Pileta de la Mamahuarmi en la Plaza de Armas del balneario de Churín |
El cacique Runa Kachi “Hombre Sal” vivía en esas tierras y con su esposa tuvo una hija. Ella creció entre retamas y eucaliptos, sumergiendo su delicado cuerpo en el río. Conversaba con las avecillas y miraba a los cóndores. En el día el Inti la admiraba y durante la noche, la Quilla envidiaba la belleza de Urpi. Pero el destino quiso que llegara a churín, el conquistador barbado, con yelmo y coraza, espada de acero y grandes botas, montando brioso corcel. La gallardía del soldado impresionó a Runa Kachi, quien le dio hospitalidad, y especialmente agradó a la ñusta.

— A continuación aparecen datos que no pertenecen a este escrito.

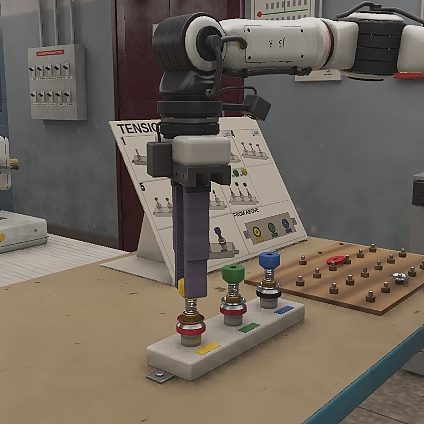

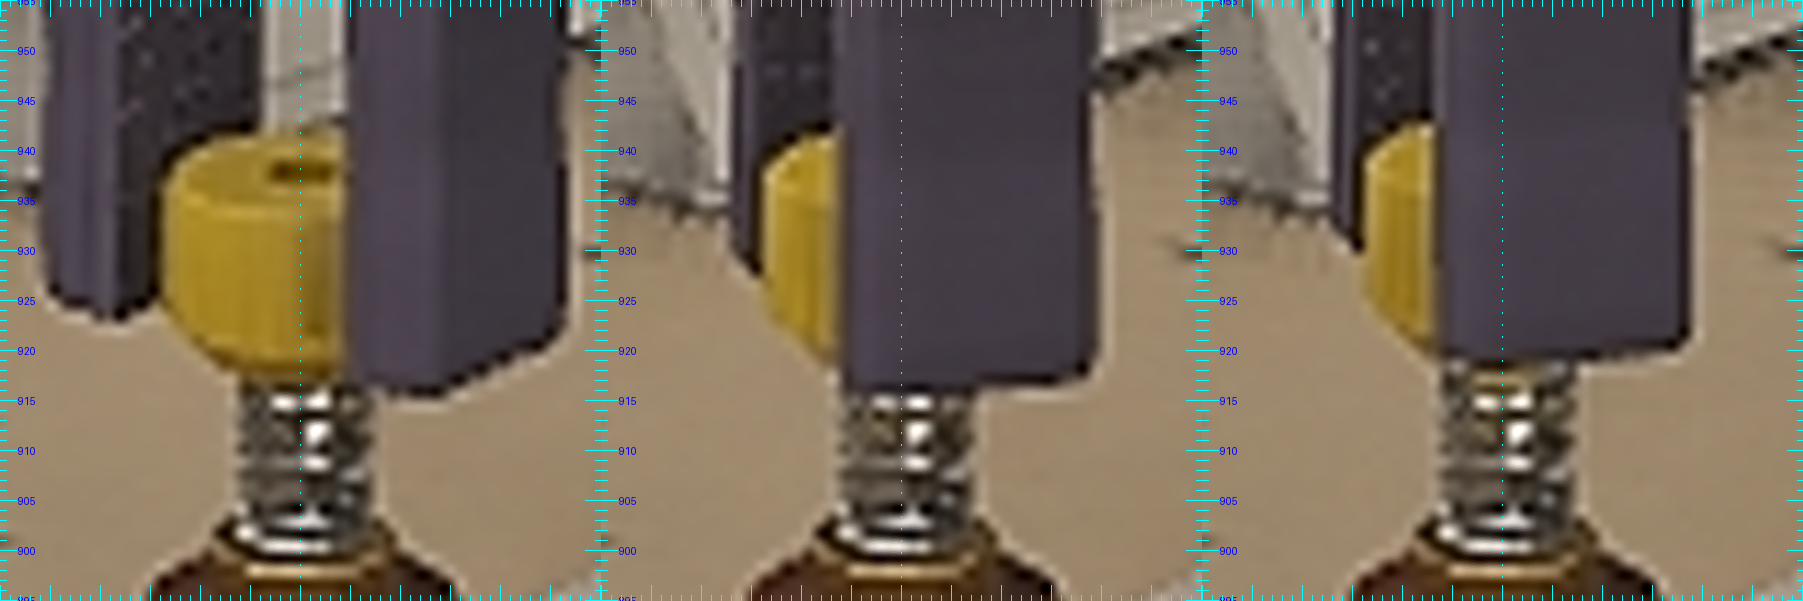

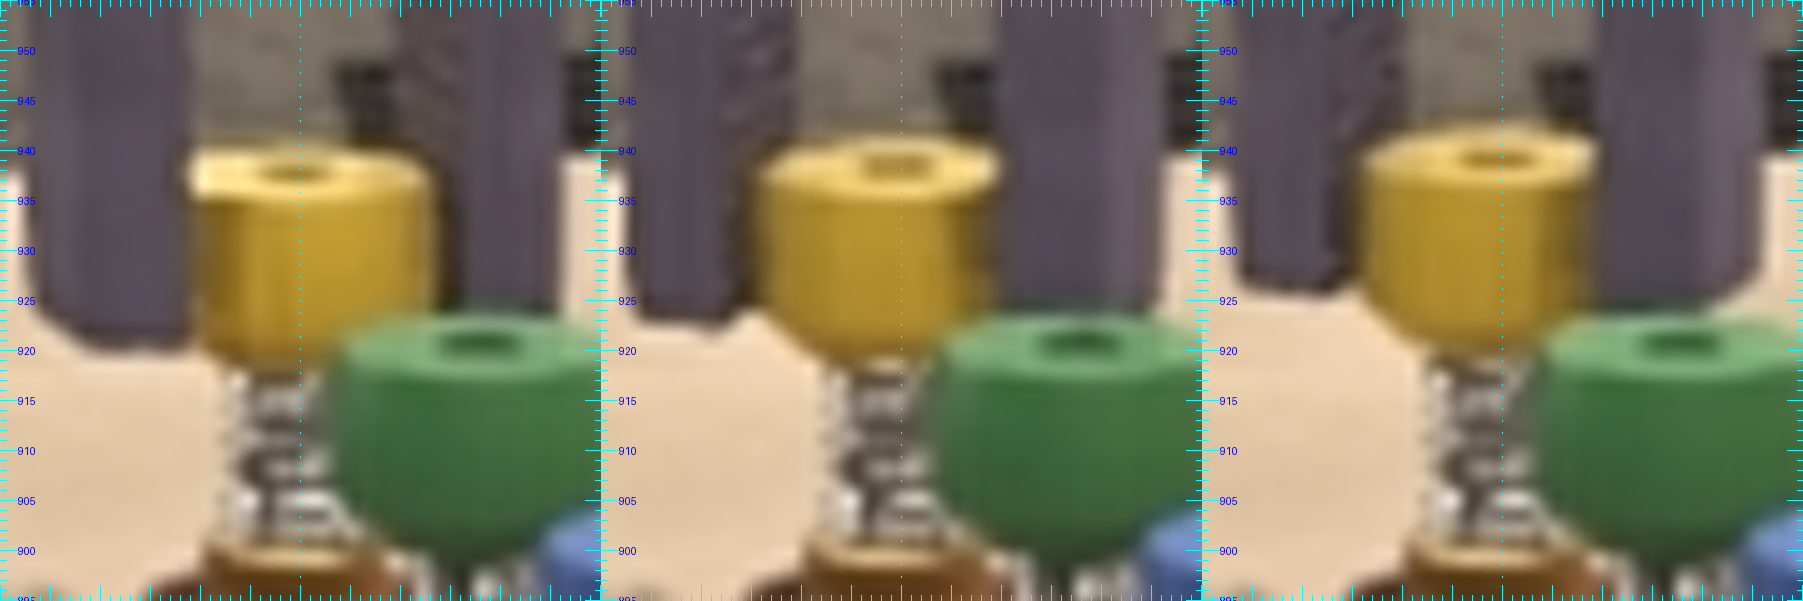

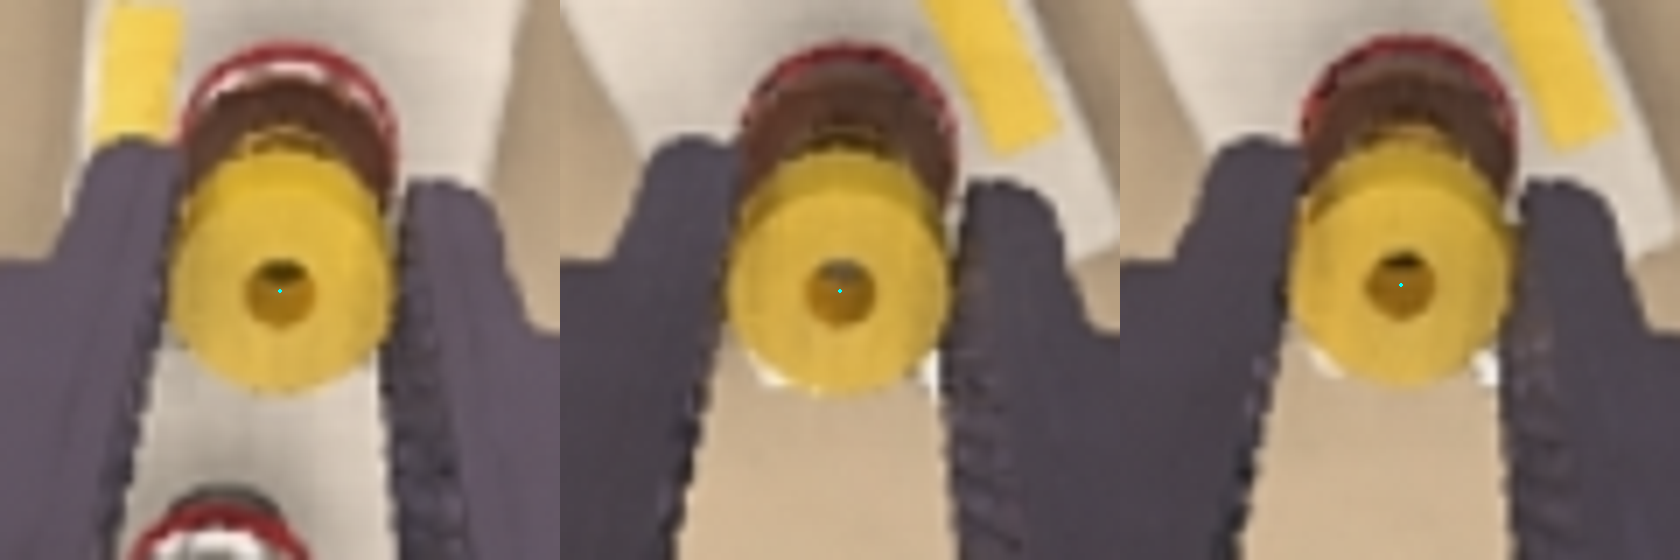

El jefe ibérico estaba acompañado por soldados y su misión era encontrar oro y plata y cuanto objeto de valor que pudiera engrosar las arcas de Francisco Pizarro, tesoros que más tarde envió al poderoso rey de España. Los españoles vienen cansados, han viajado por caminos de herradura, desde Pachacamac por la costa, hasta la sierra y la telúrica Cajamarca.
Runa kachi hizo honores a los hispanos y en señal de hospitalidad ordenó a su hija atender a los guerreros. Pasaron los días y el capitán se enamoró de la candorosa Urpi, de sus largos y sedosos cabellos, de sus ojos almendrados y oscuros como la noche, de su piel cobriza y reluciente como el cobre pulido, de sus formas femeninas, exquisitas y sensuales. El romance fue apasionado. En él se mezcló la fuerza guerrera española con la delicada india, en lo que quizá fue uno de los primeros mestizajes en nuestras tierras. Pero él tiene que partir para responder a la orden del veedor don Miguel Astete, pero promete volver mientras su amada llora desconsolada.